Inflammation of blood vessels, often with ischaemia and necrosis, thrombosis and organ inflammation
Areas affected by vasculitis?
Any blood vessel, inc. capillaries
Define primary and secondary vasculitis?
Primary: results from an inflammatory response that targets the vessel walls and has an UNKNOWN CAUSE; it is sometimes autoimmune
Secondary: may be triggered by an infection, drug, toxin or it may occur as part of another inflammatory disorder of cancer, e.g: paraneoplastic vasculitis assoc. with cancer
Pathophysiology of vasculitis?
- Activated dendritic cells release cytokines that activate T cells and cause vascular inflammation
- T cells promote inflammation, GRANULOMA formation and macrophage activation
- Macrophages release mediators that cause progressive vascular inflammation, endothelial damage and intimal hyperplasia
Main classifications of vaculitis?
Large-vessel, inc.

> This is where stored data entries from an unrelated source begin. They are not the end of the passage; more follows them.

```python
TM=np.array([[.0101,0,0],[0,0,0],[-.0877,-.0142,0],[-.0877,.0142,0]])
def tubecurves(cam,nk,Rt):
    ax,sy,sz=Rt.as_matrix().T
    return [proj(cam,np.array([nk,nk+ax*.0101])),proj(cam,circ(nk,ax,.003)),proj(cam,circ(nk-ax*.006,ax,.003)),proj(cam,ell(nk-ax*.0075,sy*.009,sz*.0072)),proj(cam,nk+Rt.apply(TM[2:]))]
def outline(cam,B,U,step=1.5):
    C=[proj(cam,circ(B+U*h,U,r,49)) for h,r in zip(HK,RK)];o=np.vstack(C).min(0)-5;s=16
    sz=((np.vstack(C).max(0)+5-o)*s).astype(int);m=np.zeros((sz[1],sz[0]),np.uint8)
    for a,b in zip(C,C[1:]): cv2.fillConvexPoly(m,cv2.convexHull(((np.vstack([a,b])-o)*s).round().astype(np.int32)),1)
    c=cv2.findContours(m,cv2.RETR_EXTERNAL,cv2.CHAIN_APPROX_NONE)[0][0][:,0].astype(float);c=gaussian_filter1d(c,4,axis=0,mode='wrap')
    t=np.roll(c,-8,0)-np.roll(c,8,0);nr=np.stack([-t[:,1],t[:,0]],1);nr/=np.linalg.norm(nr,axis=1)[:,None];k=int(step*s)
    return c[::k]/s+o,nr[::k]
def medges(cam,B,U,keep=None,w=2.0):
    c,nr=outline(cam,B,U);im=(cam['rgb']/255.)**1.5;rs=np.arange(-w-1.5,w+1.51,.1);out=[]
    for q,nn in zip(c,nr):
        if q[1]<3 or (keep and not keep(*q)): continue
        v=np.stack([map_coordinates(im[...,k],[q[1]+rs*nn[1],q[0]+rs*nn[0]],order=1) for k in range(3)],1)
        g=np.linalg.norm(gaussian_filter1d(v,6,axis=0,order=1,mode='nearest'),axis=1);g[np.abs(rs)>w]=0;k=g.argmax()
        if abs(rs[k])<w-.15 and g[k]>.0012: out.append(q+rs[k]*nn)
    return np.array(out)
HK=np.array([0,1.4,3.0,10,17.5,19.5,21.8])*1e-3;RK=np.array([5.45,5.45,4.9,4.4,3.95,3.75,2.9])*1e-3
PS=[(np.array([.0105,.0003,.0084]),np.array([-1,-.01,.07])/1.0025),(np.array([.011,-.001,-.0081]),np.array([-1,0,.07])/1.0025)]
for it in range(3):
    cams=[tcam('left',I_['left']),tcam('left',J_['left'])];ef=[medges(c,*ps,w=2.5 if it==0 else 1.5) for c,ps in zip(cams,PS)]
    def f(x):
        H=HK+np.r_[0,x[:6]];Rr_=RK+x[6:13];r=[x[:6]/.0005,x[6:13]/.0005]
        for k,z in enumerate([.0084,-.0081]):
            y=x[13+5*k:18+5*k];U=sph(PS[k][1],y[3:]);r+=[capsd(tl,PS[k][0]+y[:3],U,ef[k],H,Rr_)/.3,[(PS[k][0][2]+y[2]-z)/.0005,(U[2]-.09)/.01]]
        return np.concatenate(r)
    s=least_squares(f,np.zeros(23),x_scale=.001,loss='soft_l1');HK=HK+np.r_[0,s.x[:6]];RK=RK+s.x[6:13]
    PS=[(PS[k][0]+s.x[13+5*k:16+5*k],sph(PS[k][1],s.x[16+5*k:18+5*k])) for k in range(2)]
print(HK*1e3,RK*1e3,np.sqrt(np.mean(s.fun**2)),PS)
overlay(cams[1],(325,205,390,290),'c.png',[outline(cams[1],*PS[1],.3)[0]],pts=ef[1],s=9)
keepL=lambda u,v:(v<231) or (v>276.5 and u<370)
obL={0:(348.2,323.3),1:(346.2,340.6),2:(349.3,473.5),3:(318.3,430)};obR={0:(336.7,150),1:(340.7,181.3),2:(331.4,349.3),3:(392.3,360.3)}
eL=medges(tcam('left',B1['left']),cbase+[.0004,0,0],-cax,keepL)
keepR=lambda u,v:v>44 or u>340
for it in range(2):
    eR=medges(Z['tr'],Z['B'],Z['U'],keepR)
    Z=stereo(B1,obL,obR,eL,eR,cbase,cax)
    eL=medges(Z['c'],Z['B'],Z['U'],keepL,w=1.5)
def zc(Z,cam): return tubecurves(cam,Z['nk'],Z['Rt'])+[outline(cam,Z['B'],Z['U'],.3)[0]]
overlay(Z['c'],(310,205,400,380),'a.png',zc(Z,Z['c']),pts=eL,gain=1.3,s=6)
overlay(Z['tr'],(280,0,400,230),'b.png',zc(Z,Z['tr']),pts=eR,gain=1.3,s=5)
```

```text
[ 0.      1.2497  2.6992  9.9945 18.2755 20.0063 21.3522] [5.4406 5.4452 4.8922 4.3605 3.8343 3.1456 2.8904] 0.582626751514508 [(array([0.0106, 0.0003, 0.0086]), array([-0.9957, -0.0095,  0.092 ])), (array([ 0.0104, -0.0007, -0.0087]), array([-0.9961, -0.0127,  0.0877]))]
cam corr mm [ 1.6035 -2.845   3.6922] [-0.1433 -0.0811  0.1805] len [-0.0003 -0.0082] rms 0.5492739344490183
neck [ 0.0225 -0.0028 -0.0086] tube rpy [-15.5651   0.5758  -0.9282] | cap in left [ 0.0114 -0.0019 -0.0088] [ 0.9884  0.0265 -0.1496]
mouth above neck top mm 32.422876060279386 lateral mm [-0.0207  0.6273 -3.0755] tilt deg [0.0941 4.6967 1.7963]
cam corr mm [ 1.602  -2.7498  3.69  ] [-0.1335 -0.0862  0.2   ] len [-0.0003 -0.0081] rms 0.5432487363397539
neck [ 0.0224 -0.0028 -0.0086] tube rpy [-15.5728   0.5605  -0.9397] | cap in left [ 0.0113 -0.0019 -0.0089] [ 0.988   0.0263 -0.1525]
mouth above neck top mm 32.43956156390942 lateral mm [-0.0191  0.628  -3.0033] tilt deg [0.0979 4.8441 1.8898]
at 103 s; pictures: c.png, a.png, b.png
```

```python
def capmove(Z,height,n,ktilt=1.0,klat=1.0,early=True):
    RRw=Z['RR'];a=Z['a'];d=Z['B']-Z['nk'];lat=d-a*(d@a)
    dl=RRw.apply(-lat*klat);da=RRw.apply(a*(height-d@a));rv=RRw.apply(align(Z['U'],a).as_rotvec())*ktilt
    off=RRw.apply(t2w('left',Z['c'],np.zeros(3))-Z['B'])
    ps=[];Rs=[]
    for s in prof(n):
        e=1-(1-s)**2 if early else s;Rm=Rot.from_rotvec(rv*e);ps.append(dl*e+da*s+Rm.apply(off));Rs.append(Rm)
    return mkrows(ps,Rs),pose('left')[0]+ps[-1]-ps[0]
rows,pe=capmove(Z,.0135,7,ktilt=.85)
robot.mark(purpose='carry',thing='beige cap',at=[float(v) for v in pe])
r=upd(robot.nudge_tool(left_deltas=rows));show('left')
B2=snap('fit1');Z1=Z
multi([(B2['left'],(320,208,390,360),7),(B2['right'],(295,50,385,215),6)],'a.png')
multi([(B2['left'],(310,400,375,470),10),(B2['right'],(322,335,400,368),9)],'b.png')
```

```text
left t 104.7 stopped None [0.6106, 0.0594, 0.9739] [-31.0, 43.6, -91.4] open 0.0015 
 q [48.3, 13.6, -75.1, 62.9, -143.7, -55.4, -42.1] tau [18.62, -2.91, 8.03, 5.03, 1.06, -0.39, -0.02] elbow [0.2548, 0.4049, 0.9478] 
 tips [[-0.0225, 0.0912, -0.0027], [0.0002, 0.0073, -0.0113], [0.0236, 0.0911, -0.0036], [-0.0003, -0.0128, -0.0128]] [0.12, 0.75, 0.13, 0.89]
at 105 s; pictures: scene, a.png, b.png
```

Takayasu arteritis and giant cell arteritis
Medium-vessel, inc. polyarteritis nodosa and Kawasaki disease
Small-vessel is split into two categories
PICTURE 1
2 categories of small vessel vasculitis?
ANCA-associated small-vessel vasculitis (AAV):
• Granulomatosis with polyangiitis (GPA)
• Eosinophilic granulomatosis with polyangiitis (EGPA)
• Microscopic polyangiitis (MPA)
Immune complex small-vessel vasculitis:
• Henoch-Schönlein (common)
• Others
Systemic symptoms common to all vasculitides?
Fever
Malaise
Fatigue
Weight loss
Two main causes of large vessel vasculitis and histopathology?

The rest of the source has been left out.